What is the process of ossification?

Ossification (or osteogenesis) in bone remodeling is the process of laying down new bone material by cells called osteoblasts. Heterotopic ossification is a process resulting in the formation of bone tissue that is often atypical, at an extraskeletal location.

What kind of tissue is the forerunner of skull bones in the embryo?

FINAL
Question Answer
WHAT KIND OF TISSUE IS THE FORERUNNER OF LONG BONES IN THE EMBRYO? HYALINE CARTILAGE (D0
WHAT CAN A DIFICIENCY OF GROWTH HORMONE DURING BONE FORMATION CAUSE? DECREASED PROLIFERATION OF THE EPIPHYSEAL PLATE CARTILEDGE (C)
A FRACTURE IN THE SHAFT OF THE BONE WOULD BE A BREAK IN THE? DIAPHYSIS (C)

What are bone trabeculae?

Trabeculae are the thin columns and plates of bone that create a spongy structure in a cancellous bone, which is located at the ends of long bones and in the pelvis, ribs, skull, and vertebrae.

What is responsible for the flexibility of bone?

Collagen is a protein that provides a soft framework, and calcium phosphate is a mineral that adds strength and hardens the framework. This combination of collagen and calcium makes bone strong and flexible enough to withstand stress. More than 99 percent of the body's calcium is contained in the bones and teeth.

What process are most bones of the body formed by?

REVIEW OF SKELETAL TERMS AND PHYSIOLOGY
A B
By what process are most bones in the body formed? Endochondral ossification
Bones formed in the skull are predominantly formed by what form of ossification? Intramembranous
Where does endochondral ossification begin in a long bone? Middle of the diaphysis.
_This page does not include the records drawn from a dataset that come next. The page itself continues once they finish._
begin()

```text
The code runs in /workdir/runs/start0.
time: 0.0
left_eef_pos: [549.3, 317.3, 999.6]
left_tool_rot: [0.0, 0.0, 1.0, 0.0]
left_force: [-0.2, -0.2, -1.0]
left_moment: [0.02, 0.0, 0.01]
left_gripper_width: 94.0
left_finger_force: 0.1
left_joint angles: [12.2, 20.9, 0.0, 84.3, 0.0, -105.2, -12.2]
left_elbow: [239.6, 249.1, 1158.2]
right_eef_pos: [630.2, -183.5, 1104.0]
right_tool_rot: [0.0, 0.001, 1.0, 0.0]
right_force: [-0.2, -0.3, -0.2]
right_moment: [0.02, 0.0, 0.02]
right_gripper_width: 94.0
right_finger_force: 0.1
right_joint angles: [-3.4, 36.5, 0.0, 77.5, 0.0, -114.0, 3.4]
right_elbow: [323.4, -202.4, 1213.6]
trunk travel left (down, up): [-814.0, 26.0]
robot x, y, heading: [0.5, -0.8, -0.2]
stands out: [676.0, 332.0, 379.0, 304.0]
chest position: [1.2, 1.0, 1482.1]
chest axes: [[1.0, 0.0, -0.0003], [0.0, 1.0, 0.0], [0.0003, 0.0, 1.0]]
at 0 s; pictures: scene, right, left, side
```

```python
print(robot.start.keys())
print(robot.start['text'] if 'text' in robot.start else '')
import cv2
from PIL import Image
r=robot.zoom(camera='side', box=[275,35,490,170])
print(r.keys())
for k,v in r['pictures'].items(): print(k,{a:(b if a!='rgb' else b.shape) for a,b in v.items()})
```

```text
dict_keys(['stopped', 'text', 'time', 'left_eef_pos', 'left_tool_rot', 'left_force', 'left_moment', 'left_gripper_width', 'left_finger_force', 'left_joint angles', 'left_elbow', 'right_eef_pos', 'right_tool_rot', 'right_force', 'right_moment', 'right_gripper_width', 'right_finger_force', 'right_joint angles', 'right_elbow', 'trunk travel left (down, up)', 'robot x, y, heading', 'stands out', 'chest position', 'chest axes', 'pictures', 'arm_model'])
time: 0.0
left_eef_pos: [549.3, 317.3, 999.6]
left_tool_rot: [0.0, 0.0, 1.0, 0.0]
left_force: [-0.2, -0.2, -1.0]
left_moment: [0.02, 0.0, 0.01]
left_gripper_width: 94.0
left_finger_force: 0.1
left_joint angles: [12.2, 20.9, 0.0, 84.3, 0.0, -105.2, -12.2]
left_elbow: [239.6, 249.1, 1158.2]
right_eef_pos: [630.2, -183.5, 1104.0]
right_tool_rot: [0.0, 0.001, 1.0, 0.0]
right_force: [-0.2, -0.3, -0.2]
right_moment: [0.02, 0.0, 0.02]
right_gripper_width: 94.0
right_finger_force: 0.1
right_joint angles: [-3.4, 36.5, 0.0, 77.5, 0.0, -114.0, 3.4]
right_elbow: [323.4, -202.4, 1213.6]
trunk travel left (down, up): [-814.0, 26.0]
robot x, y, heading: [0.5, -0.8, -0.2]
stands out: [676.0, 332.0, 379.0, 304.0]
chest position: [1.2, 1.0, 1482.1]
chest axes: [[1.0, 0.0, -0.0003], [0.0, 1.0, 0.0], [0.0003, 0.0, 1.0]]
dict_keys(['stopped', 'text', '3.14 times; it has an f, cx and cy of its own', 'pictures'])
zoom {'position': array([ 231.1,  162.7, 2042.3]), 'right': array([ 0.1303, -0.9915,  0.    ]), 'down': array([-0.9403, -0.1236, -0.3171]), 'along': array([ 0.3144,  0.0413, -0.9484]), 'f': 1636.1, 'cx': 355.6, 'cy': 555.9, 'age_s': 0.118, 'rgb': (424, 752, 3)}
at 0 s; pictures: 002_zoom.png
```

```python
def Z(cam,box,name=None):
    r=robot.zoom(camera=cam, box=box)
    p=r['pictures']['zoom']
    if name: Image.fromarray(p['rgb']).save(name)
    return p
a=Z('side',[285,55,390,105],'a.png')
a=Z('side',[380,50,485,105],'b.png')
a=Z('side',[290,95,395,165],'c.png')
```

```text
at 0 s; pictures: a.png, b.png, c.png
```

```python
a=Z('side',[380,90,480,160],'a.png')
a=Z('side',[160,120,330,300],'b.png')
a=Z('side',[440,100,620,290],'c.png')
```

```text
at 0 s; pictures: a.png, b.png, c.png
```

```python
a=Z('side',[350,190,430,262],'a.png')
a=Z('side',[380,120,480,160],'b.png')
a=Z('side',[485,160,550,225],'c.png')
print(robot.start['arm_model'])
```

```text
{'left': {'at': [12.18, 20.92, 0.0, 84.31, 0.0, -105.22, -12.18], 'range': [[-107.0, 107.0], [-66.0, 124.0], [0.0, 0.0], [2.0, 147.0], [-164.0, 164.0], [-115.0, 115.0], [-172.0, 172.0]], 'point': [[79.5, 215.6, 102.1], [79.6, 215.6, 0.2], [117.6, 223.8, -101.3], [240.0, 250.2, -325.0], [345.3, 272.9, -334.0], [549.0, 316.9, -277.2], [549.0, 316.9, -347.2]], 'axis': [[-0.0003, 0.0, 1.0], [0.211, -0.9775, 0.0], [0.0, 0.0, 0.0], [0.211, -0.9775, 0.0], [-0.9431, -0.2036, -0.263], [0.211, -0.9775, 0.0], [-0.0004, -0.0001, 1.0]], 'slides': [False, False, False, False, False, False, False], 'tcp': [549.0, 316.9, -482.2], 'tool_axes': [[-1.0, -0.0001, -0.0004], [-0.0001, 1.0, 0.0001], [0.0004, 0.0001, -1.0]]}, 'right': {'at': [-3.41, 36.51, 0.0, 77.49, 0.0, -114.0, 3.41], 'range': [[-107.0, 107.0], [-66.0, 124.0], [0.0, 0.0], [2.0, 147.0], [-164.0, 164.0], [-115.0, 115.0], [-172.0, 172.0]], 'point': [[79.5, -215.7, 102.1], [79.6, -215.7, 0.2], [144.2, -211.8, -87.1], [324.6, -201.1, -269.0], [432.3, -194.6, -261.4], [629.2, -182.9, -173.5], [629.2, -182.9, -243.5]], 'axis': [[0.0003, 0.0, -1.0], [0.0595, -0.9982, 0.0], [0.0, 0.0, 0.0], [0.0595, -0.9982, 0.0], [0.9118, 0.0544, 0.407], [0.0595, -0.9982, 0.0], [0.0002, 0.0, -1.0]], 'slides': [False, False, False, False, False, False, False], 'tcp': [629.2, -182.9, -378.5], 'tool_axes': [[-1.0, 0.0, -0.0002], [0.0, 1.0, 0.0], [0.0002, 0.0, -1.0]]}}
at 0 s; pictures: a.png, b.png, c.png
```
What term refers to the end of a long bone?

Parts of a Long Bone: Epiphysis. This term refers to the end of a long bone.

What are the three processes by which bones develop?

The formation of bone during the fetal stage of development occurs by two processes: intramembranous ossification and endochondral ossification. Secondary ossification occurs after birth and forms the epiphyses of long bones and the extremities of irregular and flat bones.

How many bones are in the human body?

The human skeleton is the internal framework of the human body. It is composed of around 270 bones at birth – this total decreases to around 206 bones by adulthood after some bones get fused together. The bone mass in the skeleton reaches maximum density around age 21.